Rachel burst into tears.
“What now!” cried Mrs. Verner. “Not a word can anybody say to you lately, Rachel, but you must begin to cry as if you were heart-broken. What has come to you, child? Is anything the matter with you?”
The tears deepened into long sobs of agony, as though her heart were indeed broken. She held her handkerchief up to her face, and went sobbing from the room.
Mrs. Verner gazed after her in very astonishment. “What has taken her? What can it possibly be?” she uttered. “John, you must know.”

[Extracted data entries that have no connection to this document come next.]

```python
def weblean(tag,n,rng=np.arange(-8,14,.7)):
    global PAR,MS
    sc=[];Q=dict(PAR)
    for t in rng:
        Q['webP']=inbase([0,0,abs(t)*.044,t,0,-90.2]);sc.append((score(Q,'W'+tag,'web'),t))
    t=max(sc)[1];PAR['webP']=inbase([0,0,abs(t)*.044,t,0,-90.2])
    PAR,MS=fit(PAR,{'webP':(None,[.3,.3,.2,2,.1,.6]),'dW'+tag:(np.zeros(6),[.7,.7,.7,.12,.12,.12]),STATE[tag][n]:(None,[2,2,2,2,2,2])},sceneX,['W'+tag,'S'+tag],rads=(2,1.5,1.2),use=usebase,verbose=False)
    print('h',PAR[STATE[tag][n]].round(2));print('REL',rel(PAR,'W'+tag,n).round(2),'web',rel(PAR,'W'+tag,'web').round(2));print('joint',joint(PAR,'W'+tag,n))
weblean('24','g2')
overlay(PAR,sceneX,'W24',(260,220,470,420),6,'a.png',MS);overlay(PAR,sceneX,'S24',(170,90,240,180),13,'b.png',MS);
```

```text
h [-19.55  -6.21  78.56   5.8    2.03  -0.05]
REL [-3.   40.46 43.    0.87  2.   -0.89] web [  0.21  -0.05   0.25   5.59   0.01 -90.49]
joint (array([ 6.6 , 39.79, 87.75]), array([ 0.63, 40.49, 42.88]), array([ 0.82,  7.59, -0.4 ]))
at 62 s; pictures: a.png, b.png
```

“I, mother! I declare to you that I know no more about it than Adam. Rachel must be going a little crazed.”
The Willow pond.
Before the sun had well set, the family at Verner’s Pride were assembling for dinner. Mr. and Mrs. Verner, and John Massingbird: neither Lionel Verner nor Frederick Massingbird was present. The usual custom appeared somewhat reversed on this evening: while roving John would be just as likely to absent himself from dinner as not, his brother and Lionel Verner nearly always appeared at it. Mr. Verner looked surprised.
“Where are they?” he cried, as he waited to say grace.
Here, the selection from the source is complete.